Even a year ago, I never would have believed I could fall out of love with Patrick.

We met on a summer night when I was only 13 and waiting for something to happen, already longing to get up in the middle of the night and just turn the doorknob and start walking: disappear one night and show up a few years later under a different name and a Broadway marquee.

Patrick was the perfect man, or what at 13 I expected the perfect man to be like: handsome, melancholy, sensitive, gifted, passionate. We grew together. We shared the same friends. I can't say I knew everything about him, but I knew him so well that there were things I knew about him that he didn't know about himself.

We were together for 16 years and even until last year I was as much in love with him as ever.

I had a vacation in Phoenix with my parents over the New Year, and when I got back, it just wasn't the same.

There was no reason. He did nothing wrong. Perhaps I'd just come to know him too well; perhaps  I couldn't think of any more secrets of his that I wanted to discover.  Perhaps I'd outgrown his melancholy. I started to stay away and when I did try to spend time with him, I found myself slack, unmotivated, even faintly repulsed. I could never stay long.
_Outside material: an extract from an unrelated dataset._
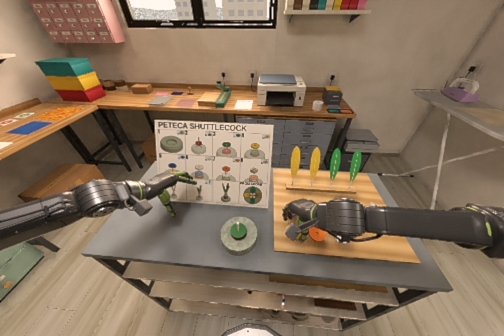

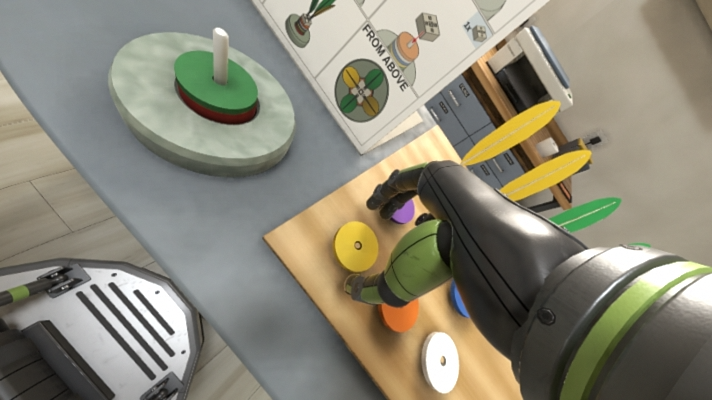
Clearly I was the one who grew away. Patrick has not changed. I know now that he never will. He will always be glad to see me - and in truth, when he crosses my mind, it's with a sweetness and a true affection.  I can imagine that someday, in months or years, I'll have a sudden urge and meet him again and find myself amazed to think I let things drift so long. I could fall in love with Patrick again. After all, he's handsome, melancholy, sensitive, gifted and passionate.
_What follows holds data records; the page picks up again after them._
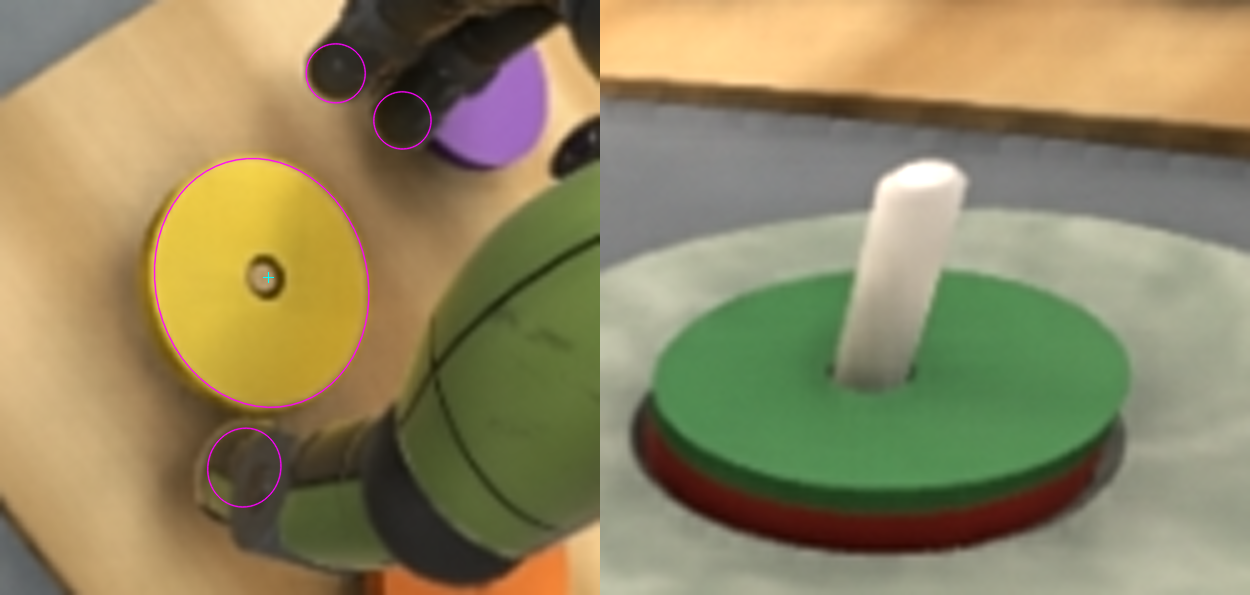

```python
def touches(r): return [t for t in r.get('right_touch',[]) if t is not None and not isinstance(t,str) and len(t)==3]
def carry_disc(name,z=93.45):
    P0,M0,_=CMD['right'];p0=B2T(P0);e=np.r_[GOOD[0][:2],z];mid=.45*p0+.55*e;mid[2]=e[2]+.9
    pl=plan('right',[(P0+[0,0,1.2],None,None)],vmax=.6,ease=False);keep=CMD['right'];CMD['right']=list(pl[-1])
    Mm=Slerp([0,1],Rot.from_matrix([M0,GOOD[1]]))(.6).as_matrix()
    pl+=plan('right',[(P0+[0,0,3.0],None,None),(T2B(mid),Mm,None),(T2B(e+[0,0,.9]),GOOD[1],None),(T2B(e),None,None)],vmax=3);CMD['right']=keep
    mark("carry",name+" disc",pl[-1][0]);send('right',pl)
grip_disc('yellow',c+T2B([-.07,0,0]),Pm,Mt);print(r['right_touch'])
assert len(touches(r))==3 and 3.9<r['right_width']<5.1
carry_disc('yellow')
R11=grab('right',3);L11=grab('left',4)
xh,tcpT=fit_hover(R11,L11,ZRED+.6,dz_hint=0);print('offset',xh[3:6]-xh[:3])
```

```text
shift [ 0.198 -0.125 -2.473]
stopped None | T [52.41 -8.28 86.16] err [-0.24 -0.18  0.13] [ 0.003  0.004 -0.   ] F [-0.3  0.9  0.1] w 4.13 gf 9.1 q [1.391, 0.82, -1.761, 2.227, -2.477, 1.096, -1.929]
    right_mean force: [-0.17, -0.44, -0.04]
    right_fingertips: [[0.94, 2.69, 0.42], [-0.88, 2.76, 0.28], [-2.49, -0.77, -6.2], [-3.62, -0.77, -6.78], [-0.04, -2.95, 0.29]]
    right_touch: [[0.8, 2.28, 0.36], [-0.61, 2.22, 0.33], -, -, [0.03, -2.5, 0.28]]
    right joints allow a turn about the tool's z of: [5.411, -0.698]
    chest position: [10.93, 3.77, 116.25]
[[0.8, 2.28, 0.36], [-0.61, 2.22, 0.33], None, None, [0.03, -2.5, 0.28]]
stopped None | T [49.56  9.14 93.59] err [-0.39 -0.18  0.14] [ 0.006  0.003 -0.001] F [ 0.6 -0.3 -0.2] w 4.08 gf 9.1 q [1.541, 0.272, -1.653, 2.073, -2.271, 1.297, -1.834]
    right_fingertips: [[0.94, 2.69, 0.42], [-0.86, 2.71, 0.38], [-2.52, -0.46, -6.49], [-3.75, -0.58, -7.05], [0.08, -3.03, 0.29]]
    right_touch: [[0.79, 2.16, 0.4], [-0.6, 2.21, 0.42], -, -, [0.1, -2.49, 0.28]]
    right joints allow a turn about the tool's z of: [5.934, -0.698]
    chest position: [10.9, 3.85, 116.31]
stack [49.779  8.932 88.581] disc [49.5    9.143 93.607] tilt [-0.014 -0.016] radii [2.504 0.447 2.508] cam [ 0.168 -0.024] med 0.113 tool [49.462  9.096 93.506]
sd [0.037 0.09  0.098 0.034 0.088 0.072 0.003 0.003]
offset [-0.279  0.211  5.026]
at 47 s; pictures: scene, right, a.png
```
But for now, I have  Jonathan, who has eyes like lightning, and Asher, who's so unpredictable, and Vova, who's no good but is a genius, and Michael, who's beautiful but weak. None of them will stay forever; none will be the love of my writing life. That will always be Patrick - no matter how long we're apart.

Tuesday, 11 June 2013

Introducing Asher

   ASHER LEVINE believes in the Messiah. Not an idealistic impostor who was born of a virgin 2000 years ago, but a great politician who could come at any time. And Asher believes his job is to make the path smooth, the crooked places straight. He will be the Messiah’s mentor, guide and discoverer. He is Britain’s secular prophet. For years he sees Jonathan as his Messiah, with his weak-minded younger cousin Zachariah as his herald, but when Jonathan dies he wants to create a replacement.
   Asher’s creative in bed and at work – and that’s about it. He doesn’t waste imagination on anything else, like conversation or events or leisure. He pours all his energy into his legacy, and views love as a distraction. Asher is completely decorous in public life, but he is an epicure – he loves exquisite food and exquisite women, but only if they belong to him. He has a horror of fathering a bastard, which he would see as weakening his line.
   After the tragedy of his first wife’s and unborn child’s death in his late 20s, Asher is determined to be in control of every situation and person in his life, and this resolution will prove his downfall.

Introducing Jonathan

JONATHAN LEVINE loves women, fashion, the intricacies of politics, and anything retro. He successfully combines street-wise confidence with idealism and a natty pencil moustache. Jonathan is dyslexic but makes up for it with a remarkable memory and a quick tongue. He is a believer with nothing to believe in. His posh political family is his blessing and his curse: Uncle Asher, the Home Secretary, made a good job of his education, training and style, but Jonathan can’t give him the unquestioning loyalty he demands.
   Louche, generous and elegant, Jonathan is irresistible to women – and they are irresistible to him. Borderline promiscuous, Jonathan’s relationships never last long. Why let anyone in when she’d only get hurt?
   Because Jonathan is going to die young. He’ll be 34 when his number is up. Pity he meets the love of his life when he is 33.